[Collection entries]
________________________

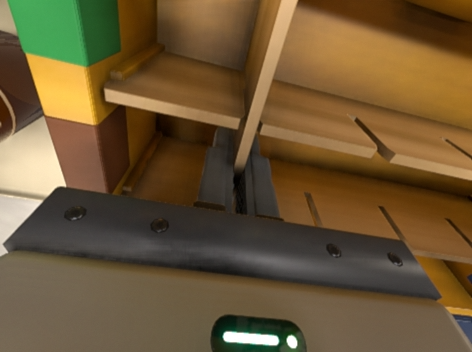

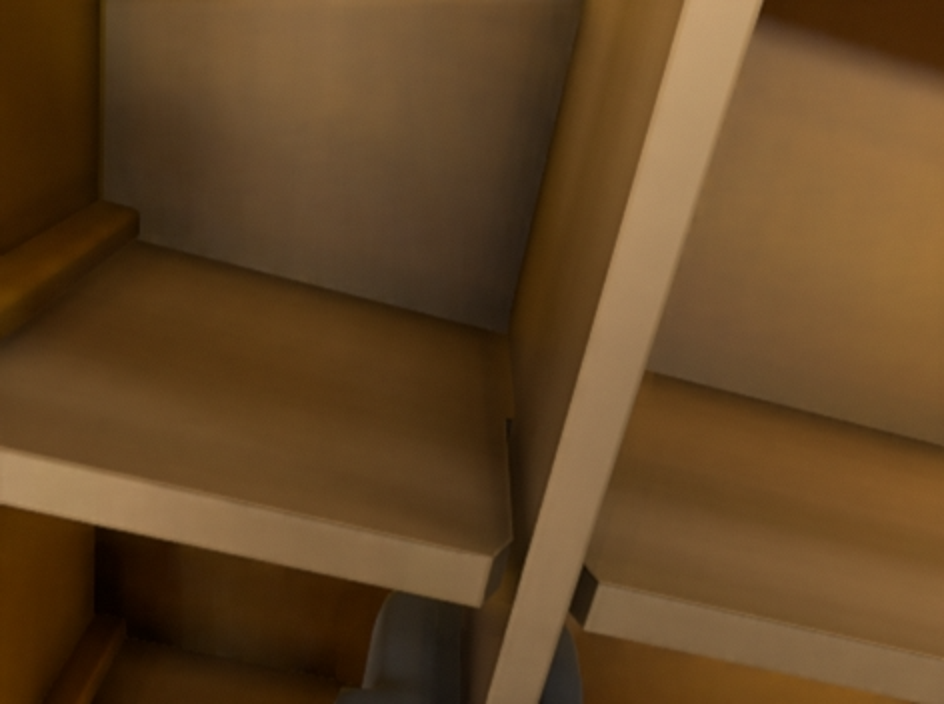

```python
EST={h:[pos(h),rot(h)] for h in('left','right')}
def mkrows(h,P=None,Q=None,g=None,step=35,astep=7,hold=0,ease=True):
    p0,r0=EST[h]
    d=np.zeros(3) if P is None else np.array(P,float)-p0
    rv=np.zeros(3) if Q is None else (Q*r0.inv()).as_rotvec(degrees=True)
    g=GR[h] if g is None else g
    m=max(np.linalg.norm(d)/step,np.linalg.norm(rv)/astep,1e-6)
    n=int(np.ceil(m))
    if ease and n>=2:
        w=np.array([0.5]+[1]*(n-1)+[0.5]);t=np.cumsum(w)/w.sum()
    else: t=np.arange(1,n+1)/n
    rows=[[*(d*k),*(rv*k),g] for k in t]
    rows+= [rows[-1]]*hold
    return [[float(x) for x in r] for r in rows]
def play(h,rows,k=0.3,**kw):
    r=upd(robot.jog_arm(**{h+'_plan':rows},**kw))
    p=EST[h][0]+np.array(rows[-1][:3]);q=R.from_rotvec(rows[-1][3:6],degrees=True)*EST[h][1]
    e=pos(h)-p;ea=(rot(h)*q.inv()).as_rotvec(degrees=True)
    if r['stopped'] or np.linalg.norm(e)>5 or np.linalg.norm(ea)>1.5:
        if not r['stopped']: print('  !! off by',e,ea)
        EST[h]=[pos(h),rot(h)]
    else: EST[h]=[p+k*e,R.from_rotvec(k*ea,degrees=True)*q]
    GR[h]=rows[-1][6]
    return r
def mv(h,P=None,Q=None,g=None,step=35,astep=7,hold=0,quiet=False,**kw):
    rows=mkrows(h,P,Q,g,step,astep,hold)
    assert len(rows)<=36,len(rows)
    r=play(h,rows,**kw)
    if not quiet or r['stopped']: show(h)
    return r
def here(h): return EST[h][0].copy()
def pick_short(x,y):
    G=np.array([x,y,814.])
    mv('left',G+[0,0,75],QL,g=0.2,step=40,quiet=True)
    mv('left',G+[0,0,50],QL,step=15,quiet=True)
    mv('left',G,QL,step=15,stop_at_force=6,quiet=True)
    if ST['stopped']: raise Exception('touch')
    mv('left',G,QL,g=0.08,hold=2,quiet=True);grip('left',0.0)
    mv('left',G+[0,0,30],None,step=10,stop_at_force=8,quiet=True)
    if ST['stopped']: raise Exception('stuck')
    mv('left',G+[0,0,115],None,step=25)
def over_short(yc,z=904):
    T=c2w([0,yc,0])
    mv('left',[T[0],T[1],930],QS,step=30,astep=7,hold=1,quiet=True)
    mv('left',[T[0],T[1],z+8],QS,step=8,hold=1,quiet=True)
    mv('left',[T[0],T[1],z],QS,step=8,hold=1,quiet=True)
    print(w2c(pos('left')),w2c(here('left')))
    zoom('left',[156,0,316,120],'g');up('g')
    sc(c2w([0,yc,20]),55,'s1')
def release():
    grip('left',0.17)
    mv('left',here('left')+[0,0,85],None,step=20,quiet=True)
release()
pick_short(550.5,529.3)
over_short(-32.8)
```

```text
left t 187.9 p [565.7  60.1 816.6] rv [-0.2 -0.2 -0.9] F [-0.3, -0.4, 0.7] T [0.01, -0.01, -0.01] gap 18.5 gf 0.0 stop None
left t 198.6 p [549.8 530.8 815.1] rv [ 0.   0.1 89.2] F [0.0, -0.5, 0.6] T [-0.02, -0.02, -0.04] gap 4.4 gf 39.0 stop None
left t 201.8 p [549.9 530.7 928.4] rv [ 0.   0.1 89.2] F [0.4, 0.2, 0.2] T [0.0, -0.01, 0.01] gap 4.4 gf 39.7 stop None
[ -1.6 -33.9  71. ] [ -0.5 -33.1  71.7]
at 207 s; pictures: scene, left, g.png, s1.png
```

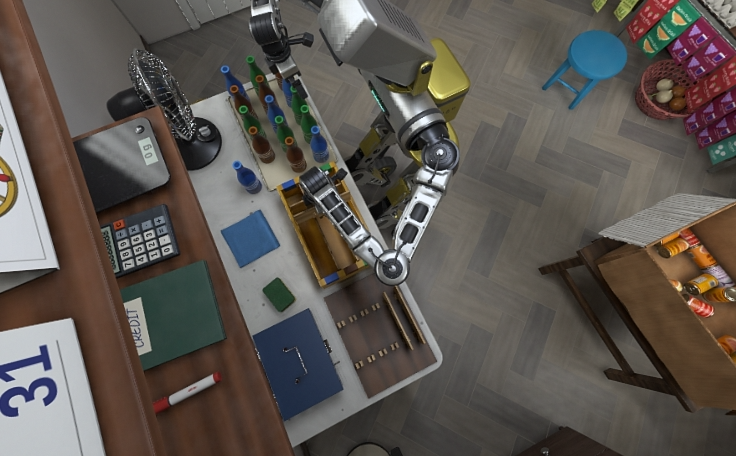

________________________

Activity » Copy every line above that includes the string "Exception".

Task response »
    if ST['stopped']: raise Exception('touch')
    if ST['stopped']: raise Exception('stuck')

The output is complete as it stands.